What Storm Token is
Storm Token (STORM) is a token issued on Avalanche, currently ranked 185th by market capitalization among the assets we track. Rather than being its own blockchain, Storm Token is a token issued on a host chain and traded across that ecosystem. Standardized sector tags are thin for it, which makes liquidity and the project's own materials the better guide.
Storm Token (STORM) is a cryptocurrency designed to power the Storm ecosystem, which enables users to earn and spend tokens in various decentralized applications. It facilitates micro-tasking opportunities and incentivizes user engagement within the platform.
How to approach Storm Token
Because Storm Token is a token on a larger network, it inherits that chain's infrastructure but stands on its own demand. The useful signals are liquidity, supply, and whatever the project documents — not a sector narrative our data can't confirm.
Background & fundamentals
Storm Token is issued as a token on Avalanche rather than running its own base-layer blockchain. In sector terms it is most often filed under Avalanche (AVAX) Token.

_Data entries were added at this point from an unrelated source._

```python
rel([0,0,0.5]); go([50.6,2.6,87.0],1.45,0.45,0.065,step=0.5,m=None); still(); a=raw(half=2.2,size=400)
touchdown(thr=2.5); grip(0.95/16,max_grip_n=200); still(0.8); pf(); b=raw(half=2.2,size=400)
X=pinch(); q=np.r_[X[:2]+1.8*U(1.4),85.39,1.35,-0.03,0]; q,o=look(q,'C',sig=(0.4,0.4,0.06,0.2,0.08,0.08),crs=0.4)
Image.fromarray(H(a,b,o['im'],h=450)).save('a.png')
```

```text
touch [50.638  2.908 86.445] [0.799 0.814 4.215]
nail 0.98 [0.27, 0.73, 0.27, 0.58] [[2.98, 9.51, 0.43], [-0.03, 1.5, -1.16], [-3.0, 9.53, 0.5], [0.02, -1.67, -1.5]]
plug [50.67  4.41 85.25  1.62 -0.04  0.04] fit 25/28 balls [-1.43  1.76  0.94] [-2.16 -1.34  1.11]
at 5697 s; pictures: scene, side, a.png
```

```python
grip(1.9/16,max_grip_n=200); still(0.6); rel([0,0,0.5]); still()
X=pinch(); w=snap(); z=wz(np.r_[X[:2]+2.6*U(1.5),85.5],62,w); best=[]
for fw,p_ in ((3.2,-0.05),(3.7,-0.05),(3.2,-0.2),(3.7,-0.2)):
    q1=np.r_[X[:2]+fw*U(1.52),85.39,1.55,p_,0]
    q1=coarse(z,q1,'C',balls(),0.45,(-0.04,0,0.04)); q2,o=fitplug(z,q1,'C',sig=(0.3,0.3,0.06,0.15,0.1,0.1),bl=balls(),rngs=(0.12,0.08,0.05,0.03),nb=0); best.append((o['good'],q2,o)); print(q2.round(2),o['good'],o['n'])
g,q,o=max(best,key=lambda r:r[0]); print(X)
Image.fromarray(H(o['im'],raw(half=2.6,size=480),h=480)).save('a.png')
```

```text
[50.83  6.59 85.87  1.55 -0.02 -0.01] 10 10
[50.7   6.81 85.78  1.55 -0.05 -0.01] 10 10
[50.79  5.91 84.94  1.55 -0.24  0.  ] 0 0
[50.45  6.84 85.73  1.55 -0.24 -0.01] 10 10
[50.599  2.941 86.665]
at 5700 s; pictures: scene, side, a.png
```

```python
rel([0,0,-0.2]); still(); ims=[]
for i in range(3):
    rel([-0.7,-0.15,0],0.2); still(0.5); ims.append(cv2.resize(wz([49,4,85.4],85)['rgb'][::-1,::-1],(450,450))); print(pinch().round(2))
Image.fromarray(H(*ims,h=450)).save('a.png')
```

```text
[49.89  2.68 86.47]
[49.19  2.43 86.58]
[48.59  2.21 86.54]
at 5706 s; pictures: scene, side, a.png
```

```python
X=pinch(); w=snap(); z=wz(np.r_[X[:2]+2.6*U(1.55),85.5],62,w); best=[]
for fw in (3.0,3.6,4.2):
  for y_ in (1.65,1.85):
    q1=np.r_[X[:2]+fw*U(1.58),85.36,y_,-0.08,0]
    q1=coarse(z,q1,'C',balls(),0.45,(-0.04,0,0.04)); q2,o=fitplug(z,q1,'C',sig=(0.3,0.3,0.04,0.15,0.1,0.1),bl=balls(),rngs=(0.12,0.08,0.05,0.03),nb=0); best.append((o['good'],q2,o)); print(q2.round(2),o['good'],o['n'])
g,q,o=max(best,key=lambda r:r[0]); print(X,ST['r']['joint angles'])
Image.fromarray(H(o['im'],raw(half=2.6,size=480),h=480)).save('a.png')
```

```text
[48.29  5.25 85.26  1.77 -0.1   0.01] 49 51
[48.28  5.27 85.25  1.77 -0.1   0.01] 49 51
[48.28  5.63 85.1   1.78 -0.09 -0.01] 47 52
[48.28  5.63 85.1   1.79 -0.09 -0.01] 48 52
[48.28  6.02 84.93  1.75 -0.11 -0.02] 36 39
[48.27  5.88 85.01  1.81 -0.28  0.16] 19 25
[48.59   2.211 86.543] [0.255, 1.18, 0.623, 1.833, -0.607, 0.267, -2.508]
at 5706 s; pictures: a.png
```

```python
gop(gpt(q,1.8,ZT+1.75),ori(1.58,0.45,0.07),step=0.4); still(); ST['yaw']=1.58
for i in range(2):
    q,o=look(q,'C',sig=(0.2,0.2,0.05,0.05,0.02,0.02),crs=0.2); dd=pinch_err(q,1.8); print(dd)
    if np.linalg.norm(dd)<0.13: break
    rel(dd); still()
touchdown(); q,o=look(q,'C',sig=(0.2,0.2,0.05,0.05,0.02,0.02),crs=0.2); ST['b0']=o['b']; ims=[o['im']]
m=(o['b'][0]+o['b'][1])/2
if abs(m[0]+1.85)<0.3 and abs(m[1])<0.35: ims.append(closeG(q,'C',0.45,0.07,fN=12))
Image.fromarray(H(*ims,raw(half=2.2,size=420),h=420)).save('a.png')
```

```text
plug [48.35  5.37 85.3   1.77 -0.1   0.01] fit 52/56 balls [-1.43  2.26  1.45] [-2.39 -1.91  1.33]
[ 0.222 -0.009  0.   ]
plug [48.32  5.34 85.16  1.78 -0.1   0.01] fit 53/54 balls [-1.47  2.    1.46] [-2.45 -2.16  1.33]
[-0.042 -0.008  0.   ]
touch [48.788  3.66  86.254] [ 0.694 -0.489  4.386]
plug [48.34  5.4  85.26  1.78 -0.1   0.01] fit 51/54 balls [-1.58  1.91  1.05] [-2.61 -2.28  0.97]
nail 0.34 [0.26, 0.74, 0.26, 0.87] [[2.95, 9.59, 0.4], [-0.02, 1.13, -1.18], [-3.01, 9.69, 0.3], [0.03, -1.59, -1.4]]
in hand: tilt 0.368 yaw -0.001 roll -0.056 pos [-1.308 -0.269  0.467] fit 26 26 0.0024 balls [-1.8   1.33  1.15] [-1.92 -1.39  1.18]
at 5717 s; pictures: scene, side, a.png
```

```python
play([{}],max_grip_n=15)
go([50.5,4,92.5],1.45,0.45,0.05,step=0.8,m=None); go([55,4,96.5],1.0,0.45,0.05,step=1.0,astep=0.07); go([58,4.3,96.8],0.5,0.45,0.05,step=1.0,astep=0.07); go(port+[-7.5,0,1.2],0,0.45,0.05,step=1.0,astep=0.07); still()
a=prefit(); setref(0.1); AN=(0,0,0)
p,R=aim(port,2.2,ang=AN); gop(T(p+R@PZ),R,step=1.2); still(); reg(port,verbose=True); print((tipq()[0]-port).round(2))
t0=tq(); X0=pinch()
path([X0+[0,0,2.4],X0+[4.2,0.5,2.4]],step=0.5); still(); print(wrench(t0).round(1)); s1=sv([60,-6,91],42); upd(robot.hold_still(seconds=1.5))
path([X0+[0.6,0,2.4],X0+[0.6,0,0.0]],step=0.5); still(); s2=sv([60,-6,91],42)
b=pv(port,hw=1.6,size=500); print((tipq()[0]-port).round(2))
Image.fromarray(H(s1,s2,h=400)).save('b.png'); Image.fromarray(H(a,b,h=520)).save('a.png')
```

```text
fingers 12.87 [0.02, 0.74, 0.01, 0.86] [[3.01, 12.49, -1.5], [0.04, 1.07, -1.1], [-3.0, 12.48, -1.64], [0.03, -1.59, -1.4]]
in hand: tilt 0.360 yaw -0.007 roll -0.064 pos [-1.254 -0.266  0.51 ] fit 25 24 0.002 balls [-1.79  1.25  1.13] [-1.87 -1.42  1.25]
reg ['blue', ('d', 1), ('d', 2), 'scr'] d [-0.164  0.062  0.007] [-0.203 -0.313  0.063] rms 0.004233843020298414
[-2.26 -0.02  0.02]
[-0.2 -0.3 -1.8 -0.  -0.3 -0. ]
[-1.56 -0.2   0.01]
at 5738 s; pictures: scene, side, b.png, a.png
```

Where Storm Token sits in the market
At $0.00043790, Storm Token carries a market capitalization of $5.41M. Around $38.01 changes hands across exchanges in a typical 24-hour window. That is a turnover of about 0.00% of the float — on the quieter side, which can mean thinner liquidity for large orders.
Almost the entire STORM supply is already in circulation (~100.0% of the 12.5B cap), so future dilution is effectively off the table. STORM remains -93% beneath its all-time high of $0.00639154, the kind of gap that historically takes a full cycle or a fresh catalyst to close.
What the price history shows
The tape currently reads 24-hour -4.46%, 7-day -11.94%.
Volatility profile
Recent action puts Storm Token in the High-volatility band — it has been actively trading, with daily moves that would be unusual in traditional equities.
How to evaluate Storm Token
The honest checklist for STORM is short:
- Liquidity — how deep and reliable trading in STORM actually is, since thin books amplify both moves.
- Supply dynamics — circulating versus maximum supply and the dilution that implies.
- Primary sources — what the project itself documents, because standardized sector data on STORM is limited.
This page pulls live market data, on-chain stats where available, exchange-by-exchange volume, and our forecast model into one view so you can work through those questions in a single place. None of it is investment advice — it is a structured starting point for your own research.